Hernias comprise a growing problem in surgical science. The most recent classification scheme for hernias emphasizes on the size of defect as well as on whether it is an incisional hernia. The latter group includes complex hernias, namely hernias that can not be managed with simple surgical techniques. This can be accomplished with retromuscular repairs or the more complex anterior and posterior component separation techniques. An anatomic repair is usually reinforced with interposition of mesh. Newest techniques, such as the use of botulinum toxin to induce temporary paralysis of the lateral abdominal wall musculature, referred to as chemical component separation, now present new tools in the restoration of anatomy-based repairs. The chapter entitled “Anatomical and surgical principles of ventral hernia repairs” aims to describe the anatomical and surgical principles of current practice regarding the repair of ventral -primary and incisional-hernias.

Keywords

  • hernia
  • ventral
  • surgery
  • anatomy

1. Introduction

Ventral hernias constitute a significant percentage of abdominal wall hernias, making the topic of relevant surgical anatomy and operative principles a fundamental one for the general surgeons, as well as urologists, gynecologists and vascular surgeons who perform operations within the peritoneal cavity.
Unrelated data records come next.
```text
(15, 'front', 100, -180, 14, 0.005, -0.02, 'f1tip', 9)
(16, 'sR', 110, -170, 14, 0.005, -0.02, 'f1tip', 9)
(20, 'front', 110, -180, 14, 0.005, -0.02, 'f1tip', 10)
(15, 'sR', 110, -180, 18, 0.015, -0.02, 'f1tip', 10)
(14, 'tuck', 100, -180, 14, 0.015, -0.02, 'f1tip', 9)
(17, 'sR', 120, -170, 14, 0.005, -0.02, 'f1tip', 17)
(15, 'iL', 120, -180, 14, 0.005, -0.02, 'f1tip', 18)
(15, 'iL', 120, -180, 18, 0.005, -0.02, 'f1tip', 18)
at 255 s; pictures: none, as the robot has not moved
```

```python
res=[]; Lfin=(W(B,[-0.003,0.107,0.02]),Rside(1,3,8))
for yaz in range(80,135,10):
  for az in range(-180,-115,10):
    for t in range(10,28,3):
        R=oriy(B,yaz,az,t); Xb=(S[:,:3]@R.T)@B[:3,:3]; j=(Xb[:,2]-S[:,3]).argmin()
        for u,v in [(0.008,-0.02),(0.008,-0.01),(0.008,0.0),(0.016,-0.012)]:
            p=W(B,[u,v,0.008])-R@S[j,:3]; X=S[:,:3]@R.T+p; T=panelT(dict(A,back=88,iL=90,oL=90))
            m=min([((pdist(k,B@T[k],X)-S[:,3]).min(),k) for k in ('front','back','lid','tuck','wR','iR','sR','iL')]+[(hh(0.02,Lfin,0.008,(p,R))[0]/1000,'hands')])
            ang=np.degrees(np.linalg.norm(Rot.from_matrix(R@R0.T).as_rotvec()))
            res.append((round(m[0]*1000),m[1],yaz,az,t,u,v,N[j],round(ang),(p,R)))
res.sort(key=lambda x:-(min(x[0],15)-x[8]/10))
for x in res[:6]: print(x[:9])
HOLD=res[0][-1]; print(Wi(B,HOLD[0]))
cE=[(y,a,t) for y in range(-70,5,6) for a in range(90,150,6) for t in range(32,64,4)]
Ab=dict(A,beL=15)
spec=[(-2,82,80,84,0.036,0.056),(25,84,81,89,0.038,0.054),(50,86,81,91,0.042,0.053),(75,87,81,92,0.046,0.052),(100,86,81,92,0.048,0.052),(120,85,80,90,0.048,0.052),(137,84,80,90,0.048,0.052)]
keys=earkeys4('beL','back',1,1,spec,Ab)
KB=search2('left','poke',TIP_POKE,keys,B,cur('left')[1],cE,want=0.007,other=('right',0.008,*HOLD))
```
Historically, their management can be as simple as placement of a few interrupted sutures to close the hernia defect, but can also be as demanding as a complex abdominal wall reconstruction for patients with loss of domain. Without a doubt, knowledge of the basic surgical anatomy principles and up-to-date operative techniques is mandatory for the avoidance of perioperative complications and reduction of future hernia recurrences. In this chapter, we aim to address these theoretical and practical issues, aiming to facilitate the formation of a structured individualized approach for the operating surgeons.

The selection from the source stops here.